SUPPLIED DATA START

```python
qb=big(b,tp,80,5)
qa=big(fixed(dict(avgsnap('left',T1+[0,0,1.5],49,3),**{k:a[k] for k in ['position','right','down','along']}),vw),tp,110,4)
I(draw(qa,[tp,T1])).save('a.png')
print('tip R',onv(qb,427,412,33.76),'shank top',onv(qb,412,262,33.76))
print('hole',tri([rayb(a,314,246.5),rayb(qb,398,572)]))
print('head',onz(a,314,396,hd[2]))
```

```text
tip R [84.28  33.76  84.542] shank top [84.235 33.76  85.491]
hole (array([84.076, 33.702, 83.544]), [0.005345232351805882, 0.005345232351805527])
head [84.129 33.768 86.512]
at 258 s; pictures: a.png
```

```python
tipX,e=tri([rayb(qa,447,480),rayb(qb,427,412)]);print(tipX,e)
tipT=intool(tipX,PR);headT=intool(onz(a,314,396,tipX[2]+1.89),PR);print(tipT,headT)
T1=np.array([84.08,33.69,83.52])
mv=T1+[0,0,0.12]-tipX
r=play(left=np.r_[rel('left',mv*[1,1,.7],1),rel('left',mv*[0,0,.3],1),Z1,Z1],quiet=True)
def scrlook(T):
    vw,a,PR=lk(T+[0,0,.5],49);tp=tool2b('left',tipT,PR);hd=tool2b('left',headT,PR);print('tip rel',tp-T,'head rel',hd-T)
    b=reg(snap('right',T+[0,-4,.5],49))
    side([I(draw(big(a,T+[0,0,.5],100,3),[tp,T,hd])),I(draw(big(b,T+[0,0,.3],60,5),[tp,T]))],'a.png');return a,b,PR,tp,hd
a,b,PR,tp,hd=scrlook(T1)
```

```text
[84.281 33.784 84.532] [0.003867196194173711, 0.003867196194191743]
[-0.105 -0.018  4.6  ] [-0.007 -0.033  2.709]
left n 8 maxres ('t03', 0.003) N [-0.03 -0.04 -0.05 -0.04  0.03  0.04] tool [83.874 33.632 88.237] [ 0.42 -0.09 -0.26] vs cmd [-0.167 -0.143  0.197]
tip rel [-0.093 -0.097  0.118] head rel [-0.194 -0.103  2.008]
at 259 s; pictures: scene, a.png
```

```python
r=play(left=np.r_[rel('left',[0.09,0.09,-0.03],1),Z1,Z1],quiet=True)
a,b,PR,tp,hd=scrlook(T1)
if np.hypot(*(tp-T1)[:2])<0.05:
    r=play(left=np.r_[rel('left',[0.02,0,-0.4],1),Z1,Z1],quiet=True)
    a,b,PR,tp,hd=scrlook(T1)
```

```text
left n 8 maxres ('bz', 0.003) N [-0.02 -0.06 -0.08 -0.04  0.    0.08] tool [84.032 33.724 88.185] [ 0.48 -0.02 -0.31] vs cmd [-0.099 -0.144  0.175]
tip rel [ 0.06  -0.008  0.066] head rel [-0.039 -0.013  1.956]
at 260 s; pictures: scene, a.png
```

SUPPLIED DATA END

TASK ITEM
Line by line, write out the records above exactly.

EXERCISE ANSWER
```python
qb=big(b,tp,80,5)
qa=big(fixed(dict(avgsnap('left',T1+[0,0,1.5],49,3),**{k:a[k] for k in ['position','right','down','along']}),vw),tp,110,4)
I(draw(qa,[tp,T1])).save('a.png')
print('tip R',onv(qb,427,412,33.76),'shank top',onv(qb,412,262,33.76))
print('hole',tri([rayb(a,314,246.5),rayb(qb,398,572)]))
print('head',onz(a,314,396,hd[2]))
```

```text
tip R [84.28  33.76  84.542] shank top [84.235 33.76  85.491]
hole (array([84.076, 33.702, 83.544]), [0.005345232351805882, 0.005345232351805527])
head [84.129 33.768 86.512]
at 258 s; pictures: a.png
```

```python
tipX,e=tri([rayb(qa,447,480),rayb(qb,427,412)]);print(tipX,e)
tipT=intool(tipX,PR);headT=intool(onz(a,314,396,tipX[2]+1.89),PR);print(tipT,headT)
T1=np.array([84.08,33.69,83.52])
mv=T1+[0,0,0.12]-tipX
r=play(left=np.r_[rel('left',mv*[1,1,.7],1),rel('left',mv*[0,0,.3],1),Z1,Z1],quiet=True)
def scrlook(T):
    vw,a,PR=lk(T+[0,0,.5],49);tp=tool2b('left',tipT,PR);hd=tool2b('left',headT,PR);print('tip rel',tp-T,'head rel',hd-T)
    b=reg(snap('right',T+[0,-4,.5],49))
    side([I(draw(big(a,T+[0,0,.5],100,3),[tp,T,hd])),I(draw(big(b,T+[0,0,.3],60,5),[tp,T]))],'a.png');return a,b,PR,tp,hd
a,b,PR,tp,hd=scrlook(T1)
```

```text
[84.281 33.784 84.532] [0.003867196194173711, 0.003867196194191743]
[-0.105 -0.018  4.6  ] [-0.007 -0.033  2.709]
left n 8 maxres ('t03', 0.003) N [-0.03 -0.04 -0.05 -0.04  0.03  0.04] tool [83.874 33.632 88.237] [ 0.42 -0.09 -0.26] vs cmd [-0.167 -0.143  0.197]
tip rel [-0.093 -0.097  0.118] head rel [-0.194 -0.103  2.008]
at 259 s; pictures: scene, a.png
```

```python
r=play(left=np.r_[rel('left',[0.09,0.09,-0.03],1),Z1,Z1],quiet=True)
a,b,PR,tp,hd=scrlook(T1)
if np.hypot(*(tp-T1)[:2])<0.05:
    r=play(left=np.r_[rel('left',[0.02,0,-0.4],1),Z1,Z1],quiet=True)
    a,b,PR,tp,hd=scrlook(T1)
```

```text
left n 8 maxres ('bz', 0.003) N [-0.02 -0.06 -0.08 -0.04  0.    0.08] tool [84.032 33.724 88.185] [ 0.48 -0.02 -0.31] vs cmd [-0.099 -0.144  0.175]
tip rel [ 0.06  -0.008  0.066] head rel [-0.039 -0.013  1.956]
at 260 s; pictures: scene, a.png
```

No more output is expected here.